Trust me I'm one in a hundred! XD I can't be aggressive because like I said I don't think he thinks of me anymore than another friend.

And I don't know why I feel this way... I am not a bad person its just that her being my best friend just makes me so angry...
 
The only thing you can really do is stop being passive about it and confront him about it. It sounds really stupid and somewhat cliche, but trust me, guys like it better if you just use the direct method.

You'll also find out quicker instead of drawing it out.

(A year...?)

edit
np: hey jealousy- gin blossoms :P
 
Just a case of "girl can't get boy so girl goes crazy until she gets boy then forgets boy".

I say, grow up, this is tweenie bs.

Good at sports and the top of the class? Doesn't sound like he would do a damn thing to help in the kitchen to me. Certainly wouldn't be making no toasted peanut butter and jelly sandwich for you, he'd be too egotistical.

Girls seriously don't know how to pick dudes. They totally ignore and neglect the majority and go after the most academic, or the strongest, or the richest, etc.

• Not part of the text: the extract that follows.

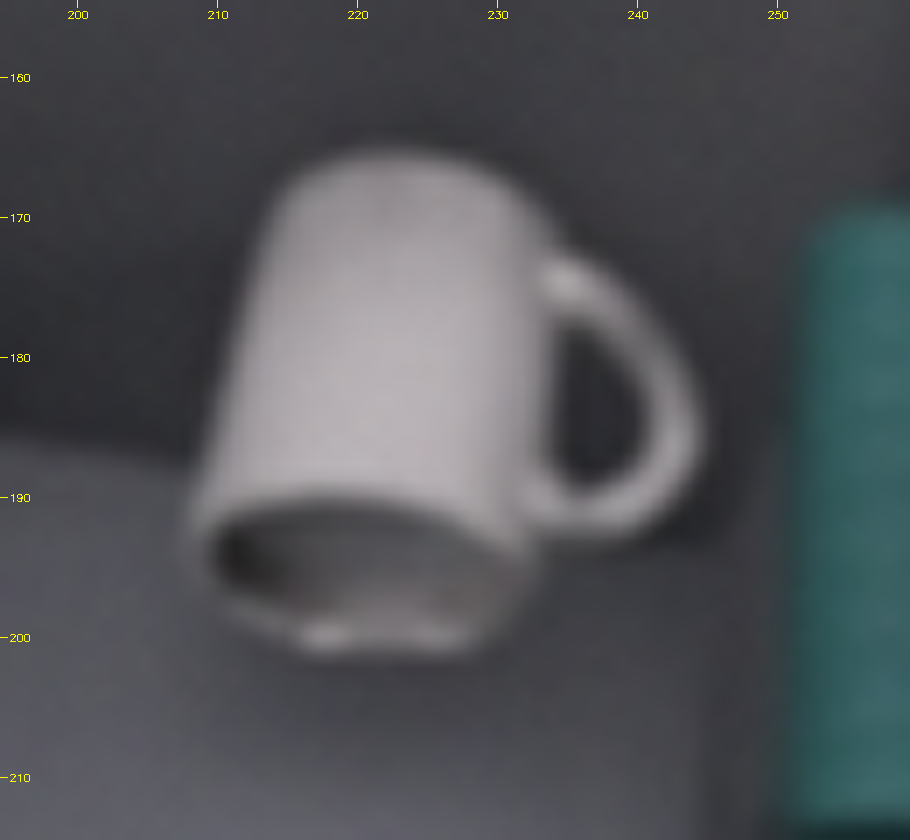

Can't think past their own face.


Edit:

And yes, guys love the direct method. I am a very direct person, as you can see. The last thing I want is whining, flailing, whailing, or bailing. Basically, no petty mind games.
 
Good at sports and the top of the class? Doesn't sound like he would do a damn thing to help in the kitchen to me. Certainly wouldn't be making no toasted peanut butter and jelly sandwich for you, he'd be too egotistical.

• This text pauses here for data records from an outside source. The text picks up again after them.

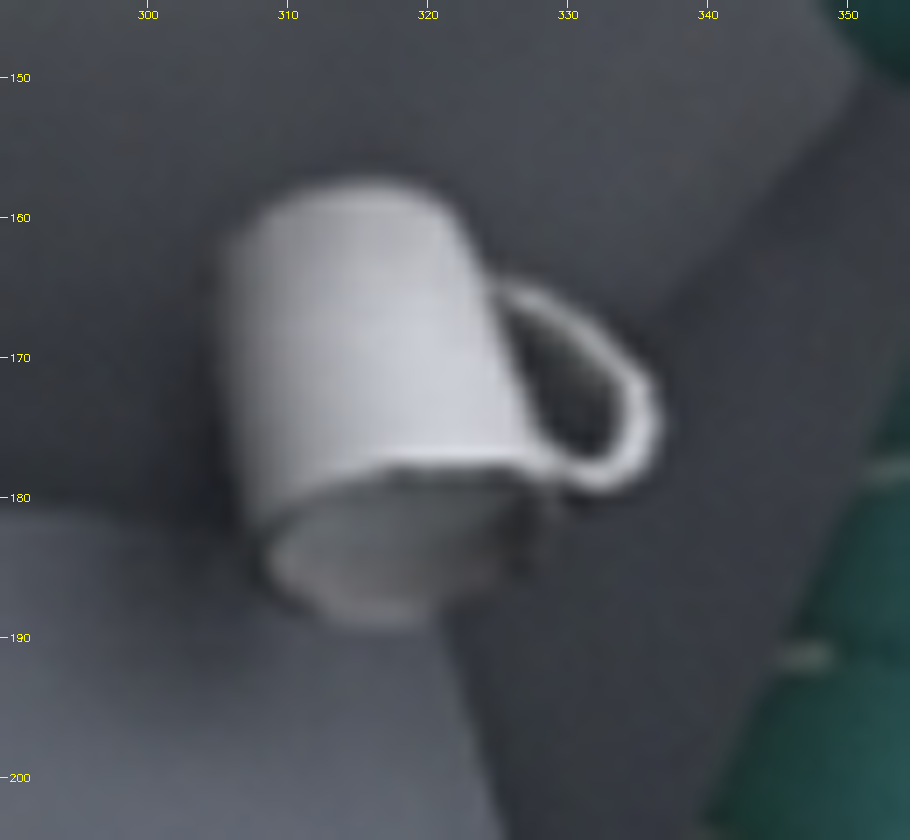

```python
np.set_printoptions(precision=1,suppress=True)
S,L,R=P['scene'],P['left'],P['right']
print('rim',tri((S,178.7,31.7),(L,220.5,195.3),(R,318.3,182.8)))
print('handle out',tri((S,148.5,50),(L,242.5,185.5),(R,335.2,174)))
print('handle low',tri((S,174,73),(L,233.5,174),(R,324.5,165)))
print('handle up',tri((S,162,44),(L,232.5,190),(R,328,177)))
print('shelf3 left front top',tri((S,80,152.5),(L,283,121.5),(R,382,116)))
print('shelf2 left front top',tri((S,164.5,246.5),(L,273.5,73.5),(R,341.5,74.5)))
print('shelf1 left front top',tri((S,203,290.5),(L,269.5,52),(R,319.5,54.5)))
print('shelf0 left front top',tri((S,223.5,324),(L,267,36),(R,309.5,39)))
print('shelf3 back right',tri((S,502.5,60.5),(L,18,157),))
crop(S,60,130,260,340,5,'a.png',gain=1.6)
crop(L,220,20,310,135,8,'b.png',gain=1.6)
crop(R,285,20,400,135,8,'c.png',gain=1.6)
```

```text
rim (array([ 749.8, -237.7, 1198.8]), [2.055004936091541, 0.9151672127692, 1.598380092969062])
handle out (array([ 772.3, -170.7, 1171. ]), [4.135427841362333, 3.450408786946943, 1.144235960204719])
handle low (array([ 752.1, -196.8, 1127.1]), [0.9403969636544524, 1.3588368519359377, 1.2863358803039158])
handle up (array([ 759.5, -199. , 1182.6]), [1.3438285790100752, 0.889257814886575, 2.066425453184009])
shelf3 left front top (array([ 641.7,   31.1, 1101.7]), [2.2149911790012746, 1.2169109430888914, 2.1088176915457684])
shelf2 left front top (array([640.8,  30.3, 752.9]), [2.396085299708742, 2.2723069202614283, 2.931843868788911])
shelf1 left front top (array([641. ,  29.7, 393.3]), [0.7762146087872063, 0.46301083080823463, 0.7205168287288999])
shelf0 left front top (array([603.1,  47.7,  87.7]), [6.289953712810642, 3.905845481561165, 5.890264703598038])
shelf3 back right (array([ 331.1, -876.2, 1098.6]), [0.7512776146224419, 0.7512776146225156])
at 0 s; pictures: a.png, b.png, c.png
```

Harsh. If you're going to be all cynical like that, you may as well pull a 4chan and tell OP to get back in the kitchen... =/

OP needs help, and if you're not going to help, you may as well get the fuck out of the thread.
 
Harsh. If you're going to be all cynical like that, you may as well pull a 4chan and tell OP to get back in the kitchen... =/

OP needs help, and if you're not going to help, you may as well get the fuck out of the thread.


It is a suggestion, imagine if she thought about someone else with these feelings and didn't concern herself with someone that doesn't care for her? She wouldn't be in this situation, don't be a troll.

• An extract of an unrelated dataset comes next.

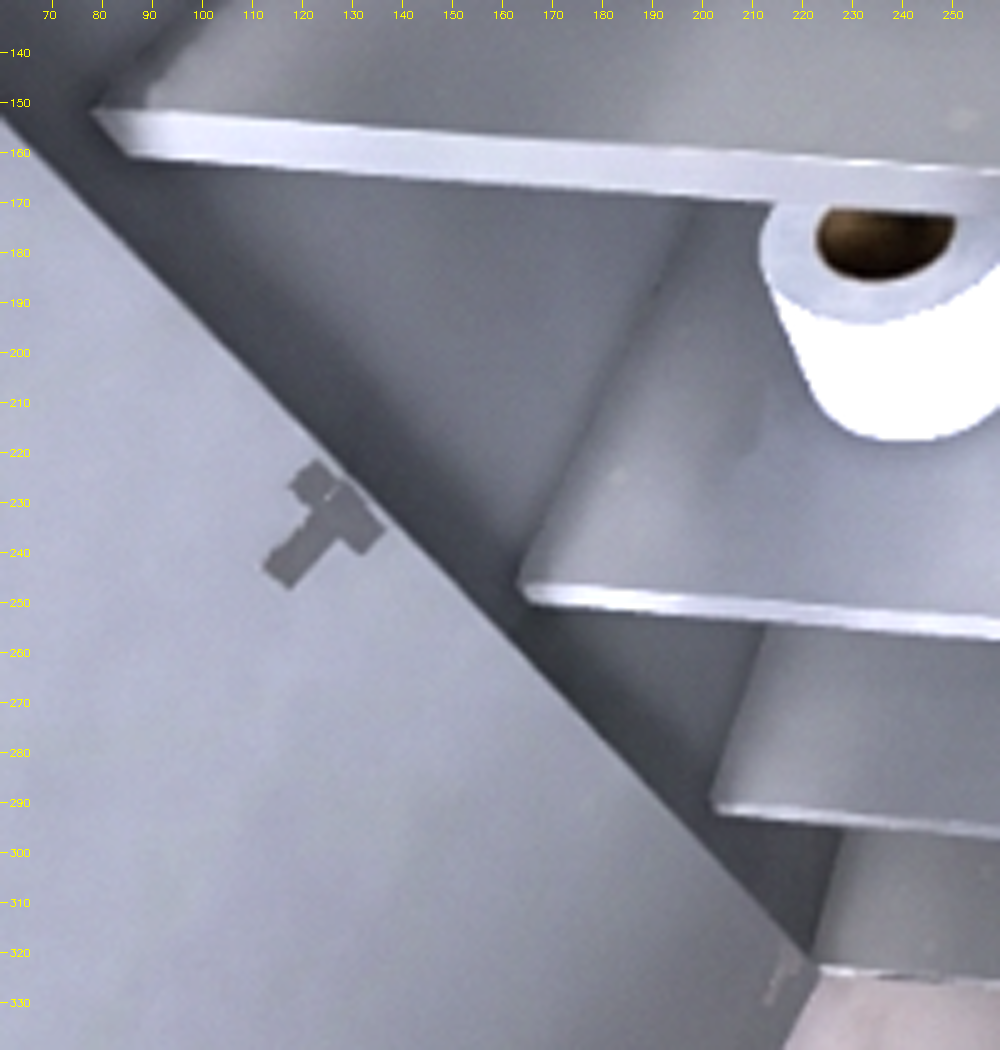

Besides, most of the time the game is just a chasing game anyway. When she goes off and finds interest in something else or no one at all and just is happy day to day with herself, maybe said *dude* will want to be with her instead of this other chick. Maybe the *dude* likes the other chick because she isn't freaking out about him but instead playing the little game I just mentioned? Running, chasing, thats all it is.

This is just hindsight from personal experience with relationships. When you chase someone, they run, when you run, they chase you. Or if the situation and the pair just isn't right, both parties run either direction, very quickly.
 
It is a suggestion, imagine if she thought about someone else with these feelings and didn't concern herself with someone that doesn't care for her? She wouldn't be in this situation, don't be a troll.

Besides, most of the time the game is just a chasing game anyway. When she goes off and finds interest in something else or no one at all and just is happy day to day with herself, maybe said *dude* will want to be with her instead of this other chick. Maybe the *dude* likes the other chick because she isn't freaking out about him but instead playing the little game I just mentioned? Running, chasing, thats all it is.

This is just hindsight from personal experience with relationships. When you chase someone, they run, when you run, they chase you. Or if the situation and the pair just isn't right, both parties run either direction, very quickly.

See, you could have just said that in the first place.

And I wasn't trolling lol, just trying to keep the thread from getting infested by actual trolls.
 
Talk to your best friend.
Don't let a guy come between you and her.
My two cents.
By the way, does she know how you feel about the dude?
 
Well I never am a troll I am just a very dark and soured person. Many bad experiences in this state that I live in. So yes, I may come off very direct and not very sympathetic (for anything relating to earthlings). I try to help, but usually get flamed in the process.

But yeah I know what it is like when you try to tell someone not to let chicks (or guys - for the girls) to get in the way of friendships, then those people you told backstab you to go get the action without you.
 
I suggest you get him drunk and aim him towards the bedroom (any flat surface will do). not a joke, it's my pulling technique. worked EVERY TIME.
 
Girls seriously don't know how to pick dudes. They totally ignore and neglect the majority and go after the most academic, or the strongest, or the richest, etc.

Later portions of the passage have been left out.